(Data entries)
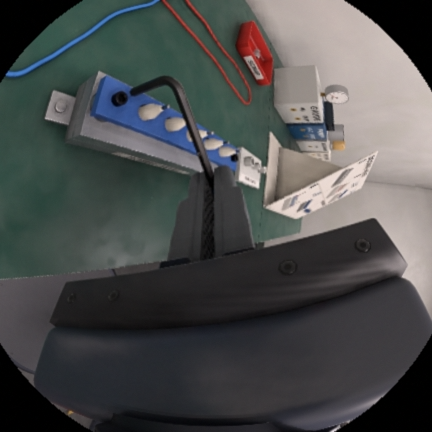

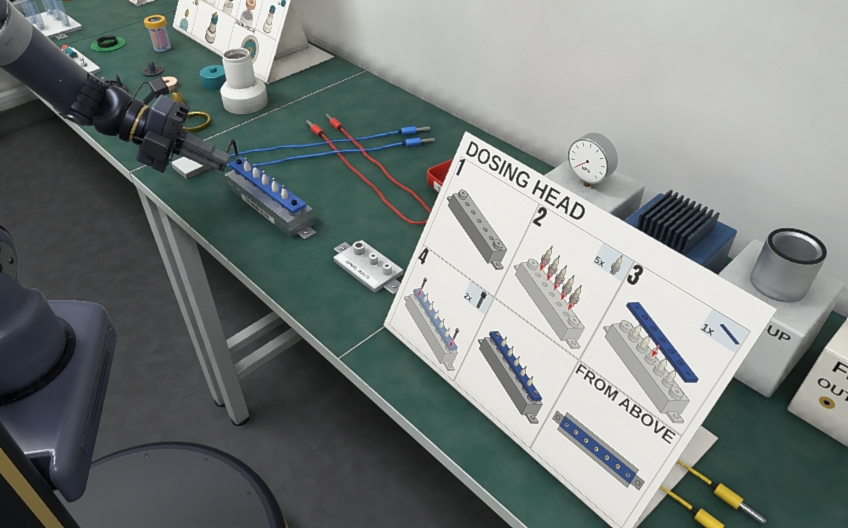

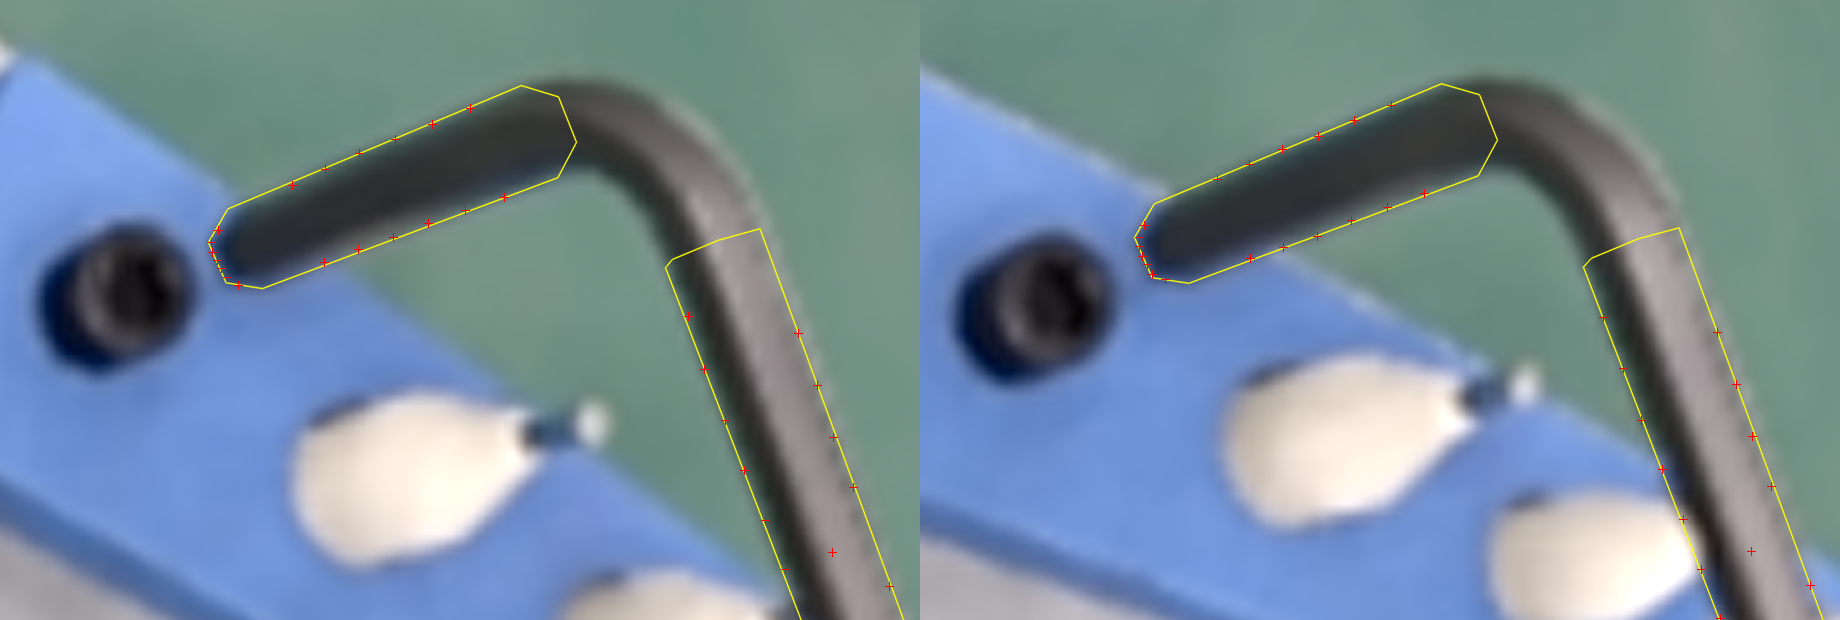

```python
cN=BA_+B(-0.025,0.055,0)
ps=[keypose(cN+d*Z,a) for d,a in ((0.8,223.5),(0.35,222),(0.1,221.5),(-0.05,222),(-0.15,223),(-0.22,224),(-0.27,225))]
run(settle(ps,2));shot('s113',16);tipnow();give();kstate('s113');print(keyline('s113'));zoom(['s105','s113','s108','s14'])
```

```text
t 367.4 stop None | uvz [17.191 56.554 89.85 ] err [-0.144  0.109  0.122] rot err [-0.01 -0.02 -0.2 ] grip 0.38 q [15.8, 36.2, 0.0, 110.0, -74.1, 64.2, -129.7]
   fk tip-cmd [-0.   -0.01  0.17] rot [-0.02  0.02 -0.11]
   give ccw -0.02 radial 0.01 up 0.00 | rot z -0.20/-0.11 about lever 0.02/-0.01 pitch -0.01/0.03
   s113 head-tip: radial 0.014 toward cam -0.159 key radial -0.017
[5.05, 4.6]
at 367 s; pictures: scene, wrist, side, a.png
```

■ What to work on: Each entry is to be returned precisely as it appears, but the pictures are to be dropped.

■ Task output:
```python
cN=BA_+B(-0.025,0.055,0)
ps=[keypose(cN+d*Z,a) for d,a in ((0.8,223.5),(0.35,222),(0.1,221.5),(-0.05,222),(-0.15,223),(-0.22,224),(-0.27,225))]
run(settle(ps,2));shot('s113',16);tipnow();give();kstate('s113');print(keyline('s113'));zoom(['s105','s113','s108','s14'])
```

```text
t 367.4 stop None | uvz [17.191 56.554 89.85 ] err [-0.144  0.109  0.122] rot err [-0.01 -0.02 -0.2 ] grip 0.38 q [15.8, 36.2, 0.0, 110.0, -74.1, 64.2, -129.7]
   fk tip-cmd [-0.   -0.01  0.17] rot [-0.02  0.02 -0.11]
   give ccw -0.02 radial 0.01 up 0.00 | rot z -0.20/-0.11 about lever 0.02/-0.01 pitch -0.01/0.03
   s113 head-tip: radial 0.014 toward cam -0.159 key radial -0.017
[5.05, 4.6]
at 367 s; pictures: scene, wrist, side, a.png
```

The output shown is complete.